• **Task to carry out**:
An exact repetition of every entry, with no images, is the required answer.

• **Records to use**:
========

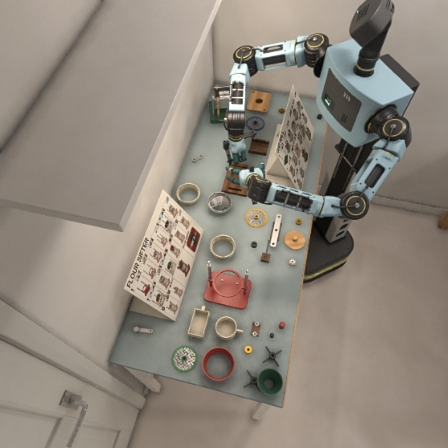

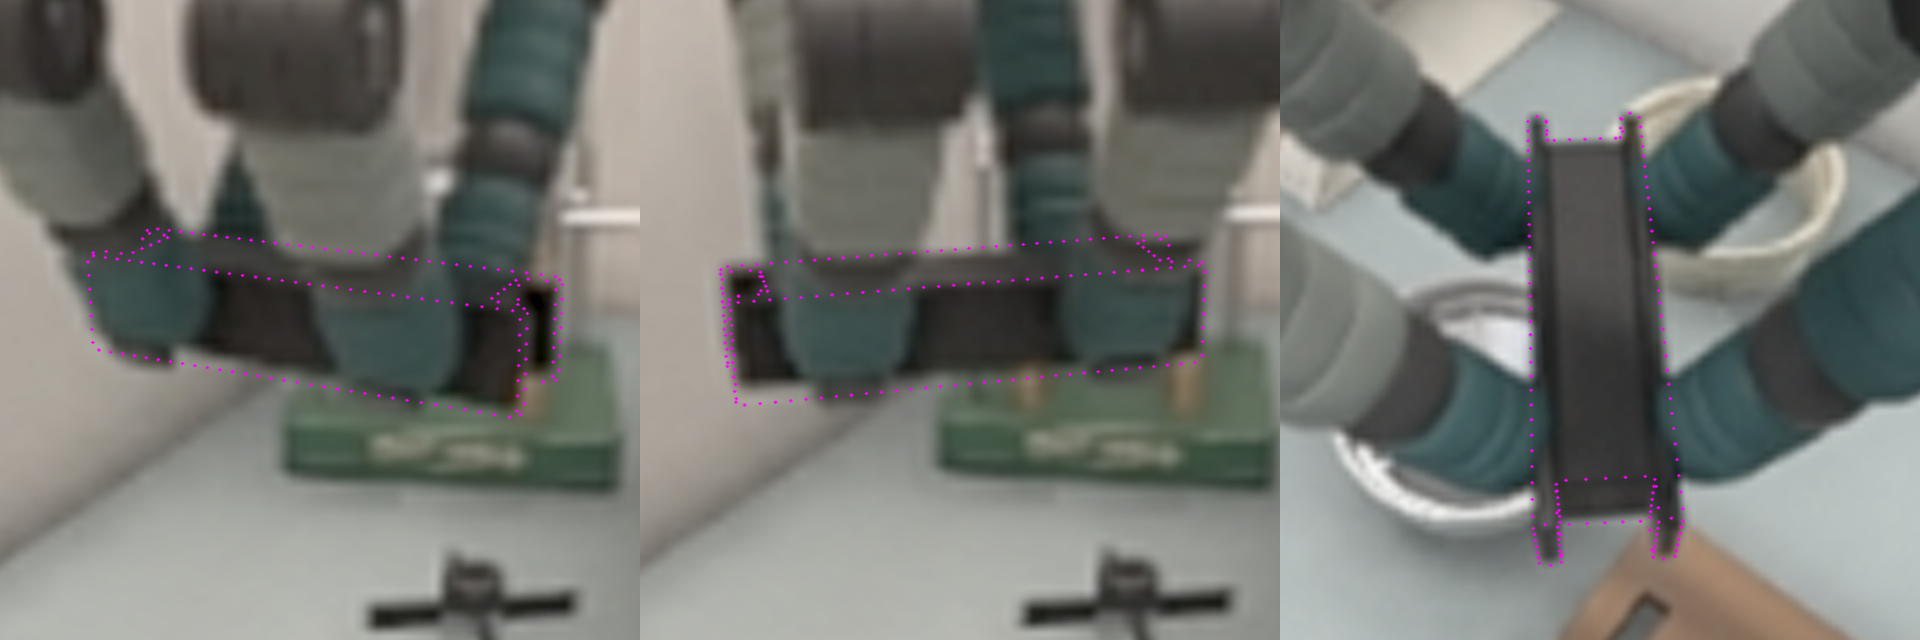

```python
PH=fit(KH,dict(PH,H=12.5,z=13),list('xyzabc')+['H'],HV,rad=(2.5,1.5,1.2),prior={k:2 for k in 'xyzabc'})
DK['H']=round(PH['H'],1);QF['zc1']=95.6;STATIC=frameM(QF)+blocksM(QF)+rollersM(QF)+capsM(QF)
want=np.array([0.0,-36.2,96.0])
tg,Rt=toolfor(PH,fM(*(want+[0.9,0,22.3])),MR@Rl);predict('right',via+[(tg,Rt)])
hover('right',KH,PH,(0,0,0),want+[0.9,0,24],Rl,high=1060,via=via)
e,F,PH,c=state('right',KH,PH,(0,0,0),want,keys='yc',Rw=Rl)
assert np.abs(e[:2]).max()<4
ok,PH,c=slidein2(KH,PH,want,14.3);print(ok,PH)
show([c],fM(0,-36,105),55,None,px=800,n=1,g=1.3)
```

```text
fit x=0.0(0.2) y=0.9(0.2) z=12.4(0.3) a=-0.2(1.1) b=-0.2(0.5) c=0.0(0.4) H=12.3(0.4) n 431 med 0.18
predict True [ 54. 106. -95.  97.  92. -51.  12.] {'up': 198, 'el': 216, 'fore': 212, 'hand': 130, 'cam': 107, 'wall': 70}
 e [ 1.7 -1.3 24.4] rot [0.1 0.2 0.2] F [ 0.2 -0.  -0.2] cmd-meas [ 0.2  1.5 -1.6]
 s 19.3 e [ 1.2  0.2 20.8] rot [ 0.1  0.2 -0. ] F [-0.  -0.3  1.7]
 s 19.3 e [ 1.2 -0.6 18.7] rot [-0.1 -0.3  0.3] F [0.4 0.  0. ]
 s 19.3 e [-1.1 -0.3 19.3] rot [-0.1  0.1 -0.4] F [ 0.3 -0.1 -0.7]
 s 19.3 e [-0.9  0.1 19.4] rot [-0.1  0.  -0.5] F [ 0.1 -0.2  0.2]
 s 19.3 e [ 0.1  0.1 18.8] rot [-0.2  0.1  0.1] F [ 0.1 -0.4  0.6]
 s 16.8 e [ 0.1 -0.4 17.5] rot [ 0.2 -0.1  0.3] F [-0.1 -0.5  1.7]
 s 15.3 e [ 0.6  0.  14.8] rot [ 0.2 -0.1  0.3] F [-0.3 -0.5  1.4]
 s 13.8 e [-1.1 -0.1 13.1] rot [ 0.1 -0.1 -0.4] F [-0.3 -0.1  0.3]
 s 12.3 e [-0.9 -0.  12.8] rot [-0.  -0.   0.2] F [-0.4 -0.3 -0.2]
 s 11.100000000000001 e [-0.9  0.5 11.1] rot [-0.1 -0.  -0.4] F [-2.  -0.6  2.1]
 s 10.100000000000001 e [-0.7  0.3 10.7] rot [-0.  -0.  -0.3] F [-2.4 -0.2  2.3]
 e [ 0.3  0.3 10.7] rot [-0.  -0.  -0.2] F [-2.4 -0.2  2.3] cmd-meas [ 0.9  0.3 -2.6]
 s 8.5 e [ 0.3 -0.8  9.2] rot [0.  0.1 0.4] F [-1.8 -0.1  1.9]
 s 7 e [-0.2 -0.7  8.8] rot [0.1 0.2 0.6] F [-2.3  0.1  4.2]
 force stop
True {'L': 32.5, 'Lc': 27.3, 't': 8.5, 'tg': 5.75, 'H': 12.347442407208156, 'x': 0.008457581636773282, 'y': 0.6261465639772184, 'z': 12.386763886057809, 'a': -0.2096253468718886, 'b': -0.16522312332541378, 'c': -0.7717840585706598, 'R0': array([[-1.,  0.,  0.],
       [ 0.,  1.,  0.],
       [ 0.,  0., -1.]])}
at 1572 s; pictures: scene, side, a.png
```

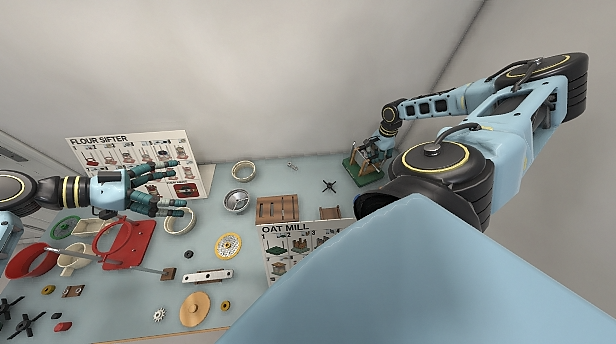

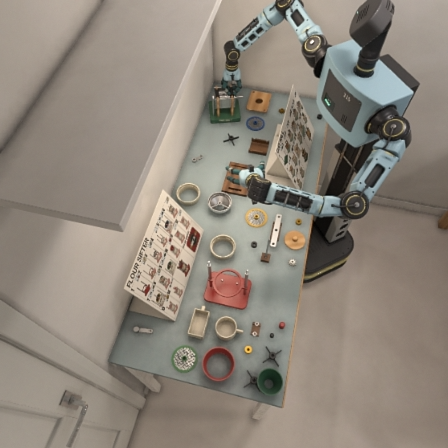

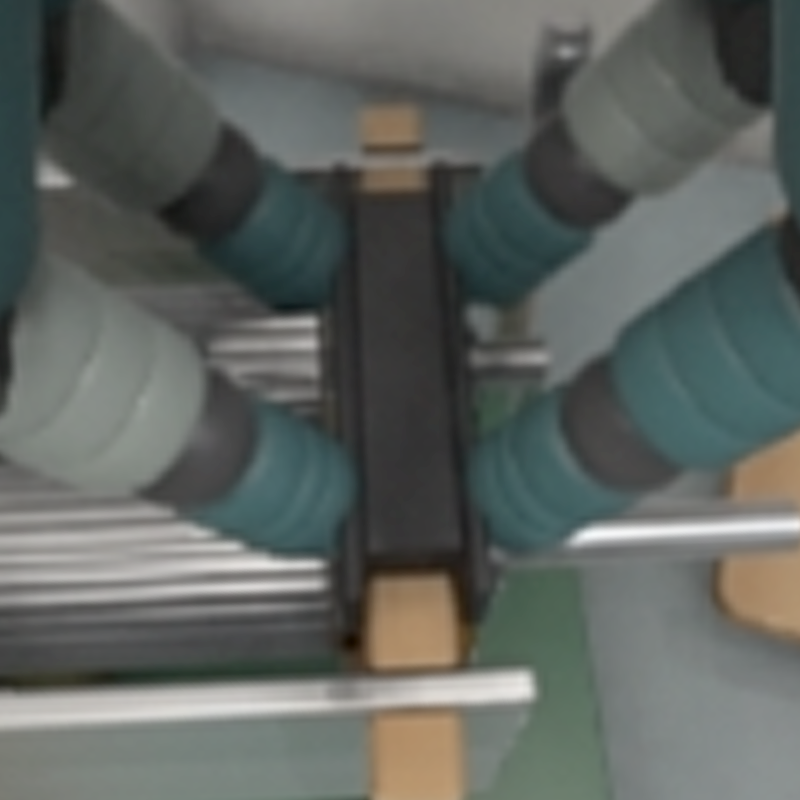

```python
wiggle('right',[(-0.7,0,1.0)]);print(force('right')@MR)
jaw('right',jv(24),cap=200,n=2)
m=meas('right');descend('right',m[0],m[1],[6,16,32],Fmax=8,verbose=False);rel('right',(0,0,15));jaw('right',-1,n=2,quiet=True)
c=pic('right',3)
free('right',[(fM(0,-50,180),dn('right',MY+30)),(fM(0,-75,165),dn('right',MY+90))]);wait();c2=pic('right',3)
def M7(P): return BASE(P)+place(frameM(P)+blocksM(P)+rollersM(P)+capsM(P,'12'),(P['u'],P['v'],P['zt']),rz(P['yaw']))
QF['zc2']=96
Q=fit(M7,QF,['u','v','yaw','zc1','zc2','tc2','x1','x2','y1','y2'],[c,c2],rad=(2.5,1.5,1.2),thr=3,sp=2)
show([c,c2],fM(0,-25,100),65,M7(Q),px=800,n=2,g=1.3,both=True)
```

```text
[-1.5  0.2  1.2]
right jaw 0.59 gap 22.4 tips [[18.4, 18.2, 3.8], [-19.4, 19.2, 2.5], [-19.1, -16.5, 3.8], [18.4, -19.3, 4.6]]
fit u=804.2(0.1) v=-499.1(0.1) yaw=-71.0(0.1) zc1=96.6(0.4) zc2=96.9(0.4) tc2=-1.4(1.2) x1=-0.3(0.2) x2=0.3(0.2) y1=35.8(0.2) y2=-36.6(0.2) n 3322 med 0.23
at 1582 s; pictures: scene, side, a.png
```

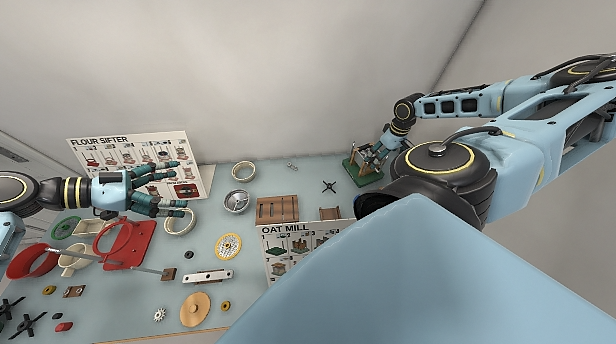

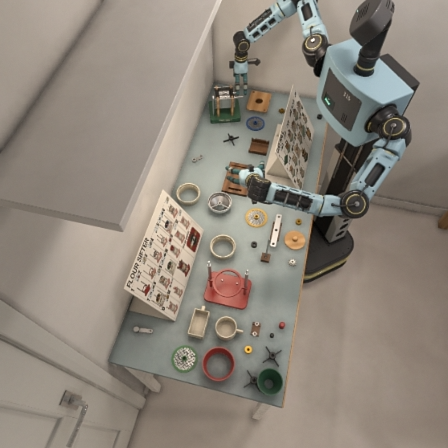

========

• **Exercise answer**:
```python
PH=fit(KH,dict(PH,H=12.5,z=13),list('xyzabc')+['H'],HV,rad=(2.5,1.5,1.2),prior={k:2 for k in 'xyzabc'})
DK['H']=round(PH['H'],1);QF['zc1']=95.6;STATIC=frameM(QF)+blocksM(QF)+rollersM(QF)+capsM(QF)
want=np.array([0.0,-36.2,96.0])
tg,Rt=toolfor(PH,fM(*(want+[0.9,0,22.3])),MR@Rl);predict('right',via+[(tg,Rt)])
hover('right',KH,PH,(0,0,0),want+[0.9,0,24],Rl,high=1060,via=via)
e,F,PH,c=state('right',KH,PH,(0,0,0),want,keys='yc',Rw=Rl)
assert np.abs(e[:2]).max()<4
ok,PH,c=slidein2(KH,PH,want,14.3);print(ok,PH)
show([c],fM(0,-36,105),55,None,px=800,n=1,g=1.3)
```

```text
fit x=0.0(0.2) y=0.9(0.2) z=12.4(0.3) a=-0.2(1.1) b=-0.2(0.5) c=0.0(0.4) H=12.3(0.4) n 431 med 0.18
predict True [ 54. 106. -95.  97.  92. -51.  12.] {'up': 198, 'el': 216, 'fore': 212, 'hand': 130, 'cam': 107, 'wall': 70}
 e [ 1.7 -1.3 24.4] rot [0.1 0.2 0.2] F [ 0.2 -0.  -0.2] cmd-meas [ 0.2  1.5 -1.6]
 s 19.3 e [ 1.2  0.2 20.8] rot [ 0.1  0.2 -0. ] F [-0.  -0.3  1.7]
 s 19.3 e [ 1.2 -0.6 18.7] rot [-0.1 -0.3  0.3] F [0.4 0.  0. ]
 s 19.3 e [-1.1 -0.3 19.3] rot [-0.1  0.1 -0.4] F [ 0.3 -0.1 -0.7]
 s 19.3 e [-0.9  0.1 19.4] rot [-0.1  0.  -0.5] F [ 0.1 -0.2  0.2]
 s 19.3 e [ 0.1  0.1 18.8] rot [-0.2  0.1  0.1] F [ 0.1 -0.4  0.6]
 s 16.8 e [ 0.1 -0.4 17.5] rot [ 0.2 -0.1  0.3] F [-0.1 -0.5  1.7]
 s 15.3 e [ 0.6  0.  14.8] rot [ 0.2 -0.1  0.3] F [-0.3 -0.5  1.4]
 s 13.8 e [-1.1 -0.1 13.1] rot [ 0.1 -0.1 -0.4] F [-0.3 -0.1  0.3]
 s 12.3 e [-0.9 -0.  12.8] rot [-0.  -0.   0.2] F [-0.4 -0.3 -0.2]
 s 11.100000000000001 e [-0.9  0.5 11.1] rot [-0.1 -0.  -0.4] F [-2.  -0.6  2.1]
 s 10.100000000000001 e [-0.7  0.3 10.7] rot [-0.  -0.  -0.3] F [-2.4 -0.2  2.3]
 e [ 0.3  0.3 10.7] rot [-0.  -0.  -0.2] F [-2.4 -0.2  2.3] cmd-meas [ 0.9  0.3 -2.6]
 s 8.5 e [ 0.3 -0.8  9.2] rot [0.  0.1 0.4] F [-1.8 -0.1  1.9]
 s 7 e [-0.2 -0.7  8.8] rot [0.1 0.2 0.6] F [-2.3  0.1  4.2]
 force stop
True {'L': 32.5, 'Lc': 27.3, 't': 8.5, 'tg': 5.75, 'H': 12.347442407208156, 'x': 0.008457581636773282, 'y': 0.6261465639772184, 'z': 12.386763886057809, 'a': -0.2096253468718886, 'b': -0.16522312332541378, 'c': -0.7717840585706598, 'R0': array([[-1.,  0.,  0.],
       [ 0.,  1.,  0.],
       [ 0.,  0., -1.]])}
at 1572 s; pictures: scene, side, a.png
```




```python
wiggle('right',[(-0.7,0,1.0)]);print(force('right')@MR)
jaw('right',jv(24),cap=200,n=2)
m=meas('right');descend('right',m[0],m[1],[6,16,32],Fmax=8,verbose=False);rel('right',(0,0,15));jaw('right',-1,n=2,quiet=True)
c=pic('right',3)
free('right',[(fM(0,-50,180),dn('right',MY+30)),(fM(0,-75,165),dn('right',MY+90))]);wait();c2=pic('right',3)
def M7(P): return BASE(P)+place(frameM(P)+blocksM(P)+rollersM(P)+capsM(P,'12'),(P['u'],P['v'],P['zt']),rz(P['yaw']))
QF['zc2']=96
Q=fit(M7,QF,['u','v','yaw','zc1','zc2','tc2','x1','x2','y1','y2'],[c,c2],rad=(2.5,1.5,1.2),thr=3,sp=2)
show([c,c2],fM(0,-25,100),65,M7(Q),px=800,n=2,g=1.3,both=True)
```

```text
[-1.5  0.2  1.2]
right jaw 0.59 gap 22.4 tips [[18.4, 18.2, 3.8], [-19.4, 19.2, 2.5], [-19.1, -16.5, 3.8], [18.4, -19.3, 4.6]]
fit u=804.2(0.1) v=-499.1(0.1) yaw=-71.0(0.1) zc1=96.6(0.4) zc2=96.9(0.4) tc2=-1.4(1.2) x1=-0.3(0.2) x2=0.3(0.2) y1=35.8(0.2) y2=-36.6(0.2) n 3322 med 0.23
at 1582 s; pictures: scene, side, a.png
```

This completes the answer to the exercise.